1. At a Glance – Turbochargers, Tractors & Fighter Jets… Oh My!

https://i0.wp.com/preview.free3d.com/img/2020/05/2374260741529142387/1njegvoy.jpg?resize=800%2C450&ssl=1

Here’s a company that makes hydraulic pumps for tractors… and rear fuselages for aircraft. Yes, same balance sheet.

Market Cap: ₹6,441 Cr
Current Price: ₹9,479
3-Month Return: 3.08%
1-Year Return: 39.5%
P/E: 138
ROCE: 8.96%
ROE: 6.21%
Debt: ₹594 Cr
Book Value: ₹1,206

Q3 FY26 numbers?
Sales at ₹424.87 Cr.
PAT at ₹5.77 Cr (vs ₹3.53 Cr YoY).
Quarterly profit up 316% YoY.

Sounds heroic, right?

Now look at the valuation — 138 P/E. That’s “I build fighter jets” level optimism.

But the real question is this:
Is this a precision-engineered aerospace story… or a valuation that already assumes we’re supplying parts to Mars?

Let’s open the hangar doors.


2. Introduction – From Tractor Pumps to Fighter Jets

Dynamatic Technologies Ltd started in 1973 making hydraulic gear pumps.
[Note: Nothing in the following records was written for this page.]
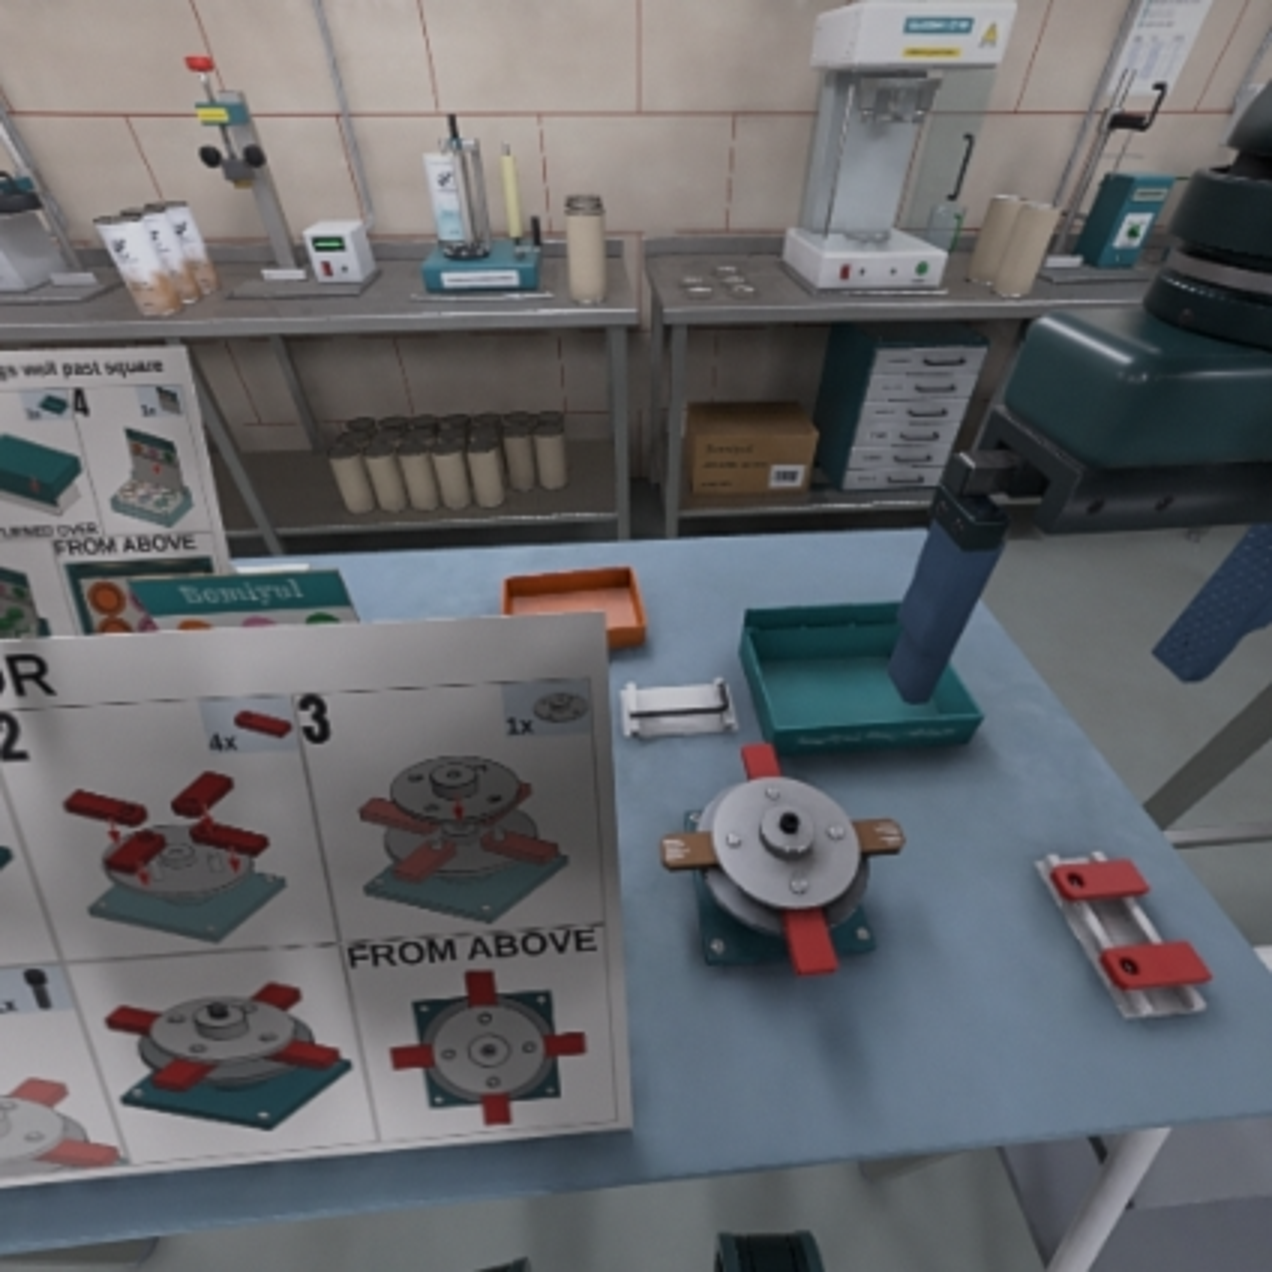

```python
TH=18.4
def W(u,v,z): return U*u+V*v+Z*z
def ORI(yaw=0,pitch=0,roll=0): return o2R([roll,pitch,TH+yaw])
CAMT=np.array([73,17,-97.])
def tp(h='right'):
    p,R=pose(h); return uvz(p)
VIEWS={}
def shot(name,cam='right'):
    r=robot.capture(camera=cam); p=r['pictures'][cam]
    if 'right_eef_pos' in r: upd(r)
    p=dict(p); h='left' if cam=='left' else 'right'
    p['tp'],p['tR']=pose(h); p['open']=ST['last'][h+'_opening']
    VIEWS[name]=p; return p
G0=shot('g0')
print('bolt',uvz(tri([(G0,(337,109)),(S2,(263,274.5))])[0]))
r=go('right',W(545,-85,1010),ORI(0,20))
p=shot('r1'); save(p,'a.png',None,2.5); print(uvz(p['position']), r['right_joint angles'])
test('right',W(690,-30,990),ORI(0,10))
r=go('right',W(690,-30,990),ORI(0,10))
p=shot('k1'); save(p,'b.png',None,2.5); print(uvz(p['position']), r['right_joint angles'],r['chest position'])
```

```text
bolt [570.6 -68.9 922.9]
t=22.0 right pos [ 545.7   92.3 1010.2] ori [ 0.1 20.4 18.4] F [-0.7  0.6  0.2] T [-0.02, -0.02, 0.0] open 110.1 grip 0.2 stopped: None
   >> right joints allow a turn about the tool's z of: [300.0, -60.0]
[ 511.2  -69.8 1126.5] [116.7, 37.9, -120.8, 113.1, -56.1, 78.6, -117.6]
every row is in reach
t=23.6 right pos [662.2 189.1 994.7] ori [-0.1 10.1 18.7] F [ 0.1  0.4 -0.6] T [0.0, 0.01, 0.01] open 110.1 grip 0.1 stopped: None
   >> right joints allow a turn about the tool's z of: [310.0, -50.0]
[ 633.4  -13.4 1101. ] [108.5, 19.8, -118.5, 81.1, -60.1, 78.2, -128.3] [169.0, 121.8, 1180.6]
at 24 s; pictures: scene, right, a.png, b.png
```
Very mechanical. Very boring. Very profitable once upon a time.

Fast forward to FY24 — aerospace now contributes 36% of revenue. In FY15, it was just 16%.

That’s not evolution. That’s a career switch.
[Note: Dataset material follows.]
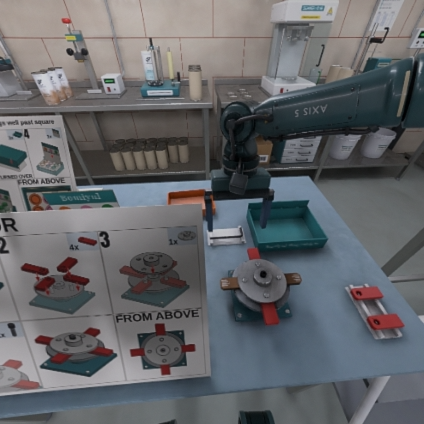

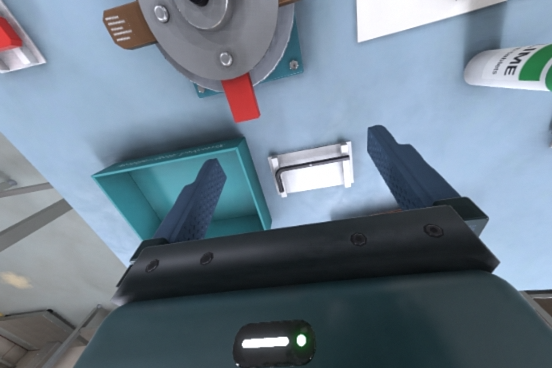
The company now operates 9 manufacturing facilities across India, UK, and Germany. It serves clients like Airbus, Boeing, Dassault, HAL, BMW, Audi, John Deere — basically the guest list of a global manufacturing party.

Geographically, revenue split:

  • Europe (ex-UK): 37%
  • India: 23%
  • UK: 19%
  • US: 11%
  • Canada + ROW: 10%

This isn’t a domestic-only midcap. This is a globally exposed industrial manufacturer.
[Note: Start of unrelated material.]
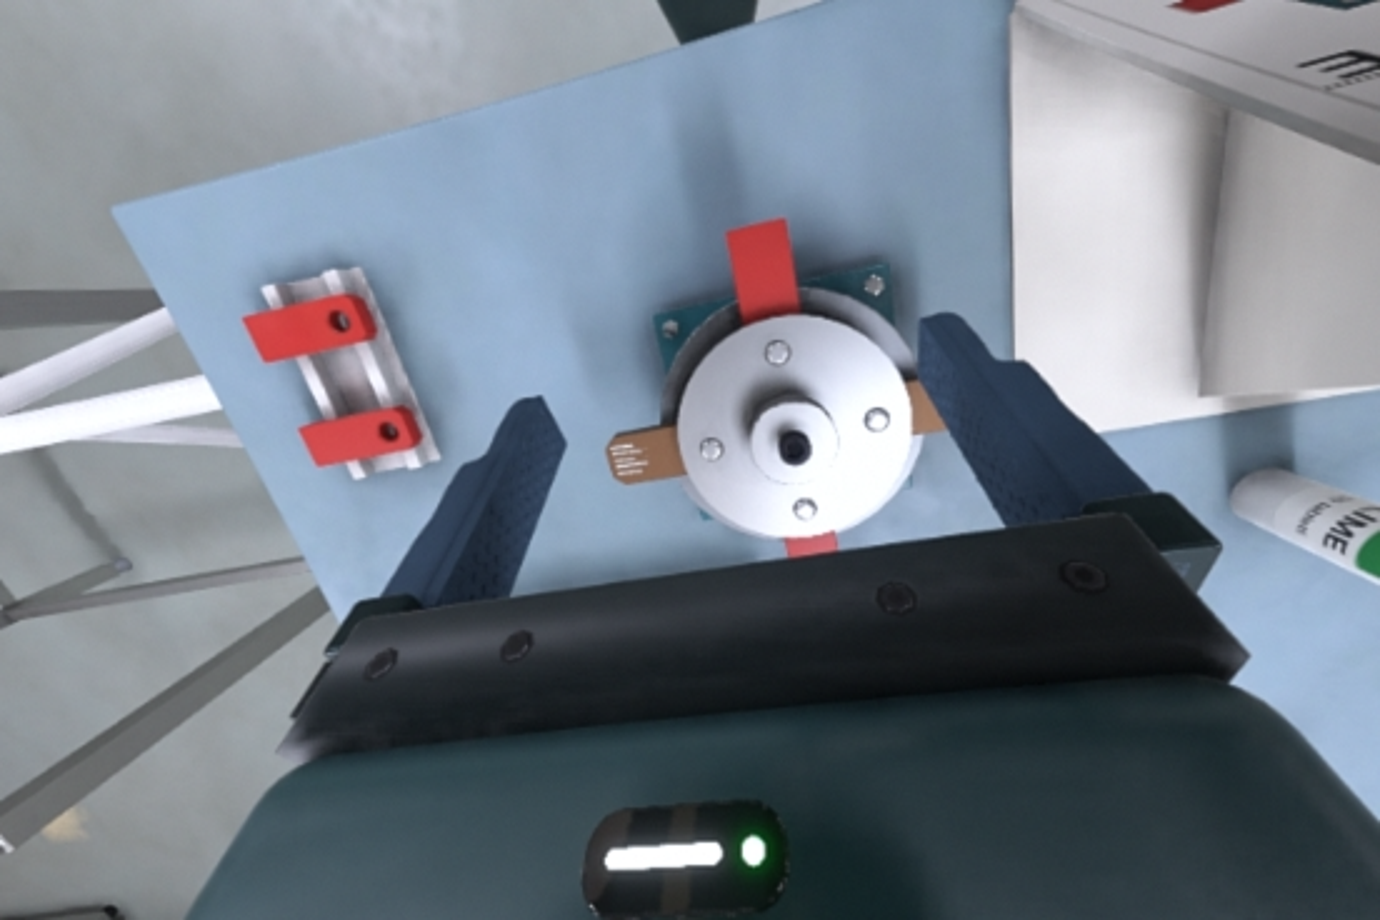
But here’s the contradiction:

  • Global clients
  • Defence partnerships
  • Aerospace expansion
  • Massive contracts

Yet ROE is 6.21%.

Are we looking at a company in transformation mode? Or one still learning how to convert engineering brilliance into shareholder returns?

Let’s decode.


3. Business Model – WTF Do They Even Do?

Alright, imagine three businesses living under one roof:

1️ Hydraulics (31% of FY24 revenue)

They manufacture:

  • Hydraulic valves
  • Gear pumps
  • Fixed displacement pumps
  • Fan drive systems

They hold:

  • 80% share in Indian OEM tractor market
  • 38% share in global tractor market

That’s serious dominance. If tractors had Instagram, this company would be verified.


2️ Metallurgy (33%)

Casting and forging of:

  • Intake manifolds
  • Exhaust manifolds
  • Case fronts

Clients include Audi, BMW, Daimler, Volkswagen.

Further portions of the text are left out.